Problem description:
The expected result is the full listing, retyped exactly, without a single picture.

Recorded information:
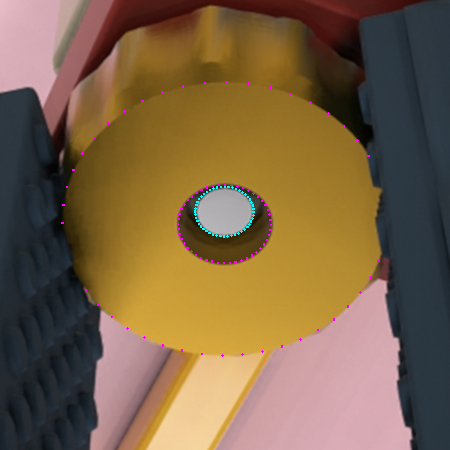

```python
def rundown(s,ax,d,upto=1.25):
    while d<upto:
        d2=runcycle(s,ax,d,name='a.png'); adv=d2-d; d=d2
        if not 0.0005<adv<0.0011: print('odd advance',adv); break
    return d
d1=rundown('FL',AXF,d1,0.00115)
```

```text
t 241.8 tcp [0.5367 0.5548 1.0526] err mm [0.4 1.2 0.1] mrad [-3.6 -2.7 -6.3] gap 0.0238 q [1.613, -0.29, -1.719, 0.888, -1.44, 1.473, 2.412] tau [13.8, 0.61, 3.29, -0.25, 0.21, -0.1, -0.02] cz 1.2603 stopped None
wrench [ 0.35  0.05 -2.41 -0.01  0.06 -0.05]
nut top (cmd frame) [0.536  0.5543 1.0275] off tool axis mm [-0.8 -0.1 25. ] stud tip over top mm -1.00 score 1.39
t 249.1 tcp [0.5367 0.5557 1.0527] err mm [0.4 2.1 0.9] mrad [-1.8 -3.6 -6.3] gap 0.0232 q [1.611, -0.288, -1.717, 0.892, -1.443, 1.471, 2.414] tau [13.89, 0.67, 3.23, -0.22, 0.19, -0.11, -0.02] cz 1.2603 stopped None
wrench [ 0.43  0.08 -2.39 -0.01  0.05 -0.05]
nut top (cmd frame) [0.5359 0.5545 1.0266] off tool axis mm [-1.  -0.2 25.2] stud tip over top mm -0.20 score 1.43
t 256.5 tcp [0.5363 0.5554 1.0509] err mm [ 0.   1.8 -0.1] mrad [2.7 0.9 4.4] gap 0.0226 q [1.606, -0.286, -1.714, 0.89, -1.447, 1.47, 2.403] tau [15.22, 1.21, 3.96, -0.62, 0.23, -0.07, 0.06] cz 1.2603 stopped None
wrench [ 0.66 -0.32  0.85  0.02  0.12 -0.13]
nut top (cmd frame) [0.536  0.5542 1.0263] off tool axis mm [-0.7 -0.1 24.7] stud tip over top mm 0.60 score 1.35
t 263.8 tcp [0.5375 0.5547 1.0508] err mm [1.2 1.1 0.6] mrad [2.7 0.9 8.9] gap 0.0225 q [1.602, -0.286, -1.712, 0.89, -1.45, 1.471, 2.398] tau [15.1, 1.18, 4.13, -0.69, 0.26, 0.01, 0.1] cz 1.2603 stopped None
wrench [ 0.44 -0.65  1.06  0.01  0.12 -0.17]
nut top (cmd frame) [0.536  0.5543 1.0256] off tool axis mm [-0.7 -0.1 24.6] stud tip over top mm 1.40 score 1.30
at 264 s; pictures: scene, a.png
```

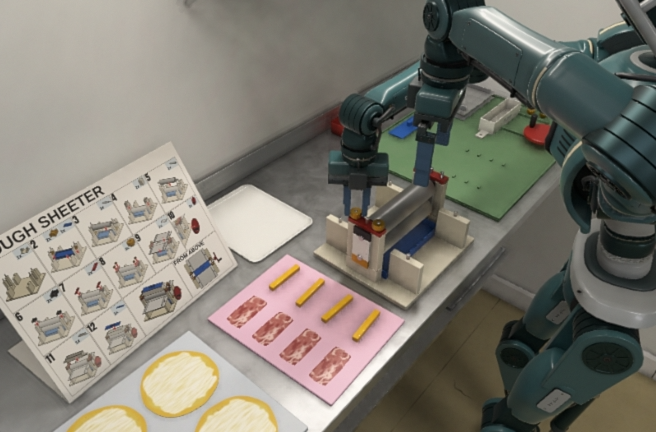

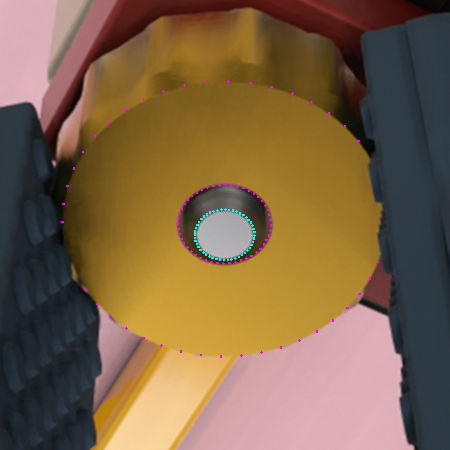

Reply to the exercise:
```python
def rundown(s,ax,d,upto=1.25):
    while d<upto:
        d2=runcycle(s,ax,d,name='a.png'); adv=d2-d; d=d2
        if not 0.0005<adv<0.0011: print('odd advance',adv); break
    return d
d1=rundown('FL',AXF,d1,0.00115)
```

```text
t 241.8 tcp [0.5367 0.5548 1.0526] err mm [0.4 1.2 0.1] mrad [-3.6 -2.7 -6.3] gap 0.0238 q [1.613, -0.29, -1.719, 0.888, -1.44, 1.473, 2.412] tau [13.8, 0.61, 3.29, -0.25, 0.21, -0.1, -0.02] cz 1.2603 stopped None
wrench [ 0.35  0.05 -2.41 -0.01  0.06 -0.05]
nut top (cmd frame) [0.536  0.5543 1.0275] off tool axis mm [-0.8 -0.1 25. ] stud tip over top mm -1.00 score 1.39
t 249.1 tcp [0.5367 0.5557 1.0527] err mm [0.4 2.1 0.9] mrad [-1.8 -3.6 -6.3] gap 0.0232 q [1.611, -0.288, -1.717, 0.892, -1.443, 1.471, 2.414] tau [13.89, 0.67, 3.23, -0.22, 0.19, -0.11, -0.02] cz 1.2603 stopped None
wrench [ 0.43  0.08 -2.39 -0.01  0.05 -0.05]
nut top (cmd frame) [0.5359 0.5545 1.0266] off tool axis mm [-1.  -0.2 25.2] stud tip over top mm -0.20 score 1.43
t 256.5 tcp [0.5363 0.5554 1.0509] err mm [ 0.   1.8 -0.1] mrad [2.7 0.9 4.4] gap 0.0226 q [1.606, -0.286, -1.714, 0.89, -1.447, 1.47, 2.403] tau [15.22, 1.21, 3.96, -0.62, 0.23, -0.07, 0.06] cz 1.2603 stopped None
wrench [ 0.66 -0.32  0.85  0.02  0.12 -0.13]
nut top (cmd frame) [0.536  0.5542 1.0263] off tool axis mm [-0.7 -0.1 24.7] stud tip over top mm 0.60 score 1.35
t 263.8 tcp [0.5375 0.5547 1.0508] err mm [1.2 1.1 0.6] mrad [2.7 0.9 8.9] gap 0.0225 q [1.602, -0.286, -1.712, 0.89, -1.45, 1.471, 2.398] tau [15.1, 1.18, 4.13, -0.69, 0.26, 0.01, 0.1] cz 1.2603 stopped None
wrench [ 0.44 -0.65  1.06  0.01  0.12 -0.17]
nut top (cmd frame) [0.536  0.5543 1.0256] off tool axis mm [-0.7 -0.1 24.6] stud tip over top mm 1.40 score 1.30
at 264 s; pictures: scene, a.png
```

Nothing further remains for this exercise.